Additionally, as the mounting bar 14 is moved along the supporting posts 17 away from a horizontal position, the distance between the mounting bar 14 that is moving along the supporting posts 17 and the stationary mounting bar 14 increases. As this distance increases, the side bars 20 of the shelf assembly 10 slide or telescope relative to the end bars 18, thereby increasing the length of opposing lateral sides of the shelf assembly 10. Conversely, as the mounting bar 14 is moved along the supporting posts 17 toward a horizontal position, the distance between the mounting bar 14 that is moving along the supporting posts 17 and the stationary mounting bar 14 decreases. As this distance decreases, the side bars 20 of the shelf assembly 10 slide or telescope relative to the end bars 18, thereby decreasing the length of the opposing lateral sides of the shelf assembly 10. By this arrangement, the mounting bar 14 that is moved along the supporting posts 17 maintains contact with the supporting posts 17, and the shelf assembly 10 is securely supported when tilted to a desired angle.
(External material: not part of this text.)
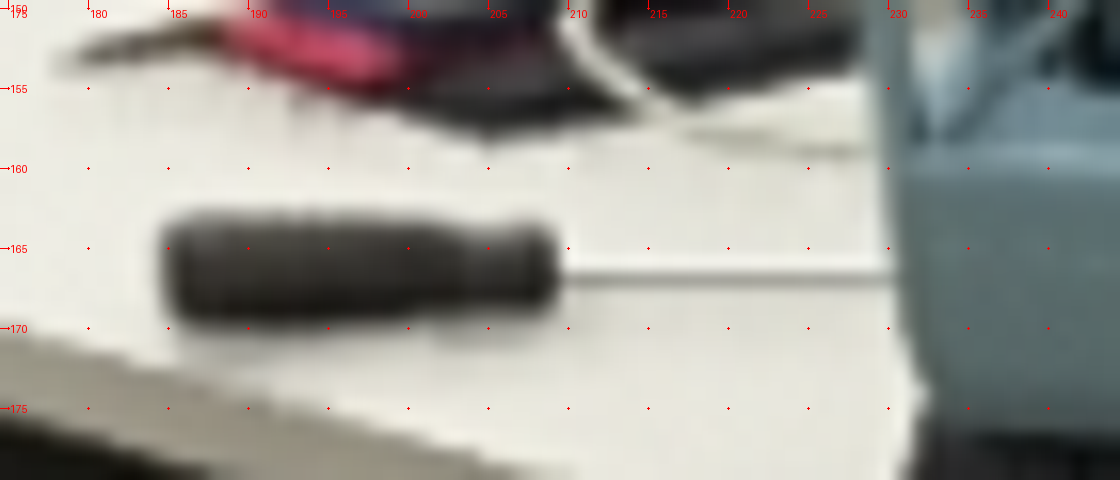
The wire shelf assembly 10 shown in Figure 1 may include an end component, or lip, 62 mounted along its lower edge of the shelf assembly 10 to prevent items from falling off of the shelf assembly 10. As an alternative to the wire shelf, the shelf assembly 10 may use, for example, a plastic shelf mat assembly or a solid piece of sheet metal or plastic. The shelf assembly 10 could even be without a shelf surface altogether and may simply form an"open" shelf. Alternatives to the wire-formed bars (end bar 18, side bar 20 and mounting bar 14) are also contemplated and such alternatives would not depart from the scope of the invention.

In a second embodiment of the invention, the pivoting mechanisms are secured to the corner assemblies instead of to the mounting bars. With reference to Figure 5, which is a partial view for illustrating the differences in this embodiment, the pivoting mechanisms 16 are shown secured to the corner assemblies 15. As with the first preferred embodiment, the side bars 20 may slide or telescope relative to the end bars 18, thereby adjusting the length of opposing lateral sides of the shelf assembly 10 as the shelf assembly 10 is tilted to a desired angle.
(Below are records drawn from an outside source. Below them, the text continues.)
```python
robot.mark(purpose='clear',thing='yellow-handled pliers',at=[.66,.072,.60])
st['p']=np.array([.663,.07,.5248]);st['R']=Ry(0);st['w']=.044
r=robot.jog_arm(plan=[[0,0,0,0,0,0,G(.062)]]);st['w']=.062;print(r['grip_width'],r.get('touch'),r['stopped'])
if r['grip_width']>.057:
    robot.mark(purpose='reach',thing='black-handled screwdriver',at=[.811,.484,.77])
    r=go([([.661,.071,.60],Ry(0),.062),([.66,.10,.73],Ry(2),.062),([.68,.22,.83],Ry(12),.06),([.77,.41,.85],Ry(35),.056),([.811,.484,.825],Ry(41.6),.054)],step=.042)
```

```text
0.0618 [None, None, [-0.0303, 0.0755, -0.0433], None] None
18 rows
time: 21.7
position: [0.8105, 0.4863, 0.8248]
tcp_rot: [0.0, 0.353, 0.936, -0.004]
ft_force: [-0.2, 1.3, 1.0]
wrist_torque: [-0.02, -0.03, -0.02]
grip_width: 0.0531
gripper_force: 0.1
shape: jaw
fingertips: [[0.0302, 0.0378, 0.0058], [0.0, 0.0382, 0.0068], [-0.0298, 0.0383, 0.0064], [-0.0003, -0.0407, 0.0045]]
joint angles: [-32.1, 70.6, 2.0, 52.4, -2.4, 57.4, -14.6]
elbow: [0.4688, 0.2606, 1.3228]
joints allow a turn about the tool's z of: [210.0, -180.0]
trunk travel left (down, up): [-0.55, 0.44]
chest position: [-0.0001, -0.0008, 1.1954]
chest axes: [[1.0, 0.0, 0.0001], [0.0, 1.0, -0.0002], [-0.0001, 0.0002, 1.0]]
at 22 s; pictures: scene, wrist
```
As will be appreciated, the adjustable shelf of both the first and second embodiments allows for tilting of the

shelf by providing 1) a pivoting feature and 2) an extendible side feature. Alternatives or modifications of these embodiments that accomplish these two features are within the scope of this invention. For example, instead of the adjustable-length lateral support assemblies 12 pivoting, the mounting bars 14 could pivot, either relative to the lateral support assemblies 12 or the corner assemblies 15. In addition, various types of pivoting mechanisms could be used for pivotally connecting the lateral support assemblies 12, the mounting bars 14 and the corner assemblies 15. The disclosed C-shaped bracket 46 and pin 44 is just one non-limiting example of such a pivoting mechanism.

In a third embodiment of the present invention, the end bars 18 and the side bars 20 may be rigidly secured to the mounting bars 14, and the mounting bars 14 may be rigidly secured to the corner assemblies 15, as shown in Figure 6.

The shelf assembly 10 may thereby be securely maintained in a horizontal position, or at any other predetermined orientation, while a width of the shelf assembly 10 can be adjusted.

Although specific embodiments of the present invention have been described above in detail, it will be understood that this description is merely for purposes of

illustration. Various modifications of and equivalent structures corresponding to the disclosed aspects of the preferred embodiments in addition to those described above may be made by those skilled in the art without departing from the spirit of the present invention which is defined in the following claims, the scope of which is to be accorded the broadest interpretation so as to encompass such modifications and equivalent structures.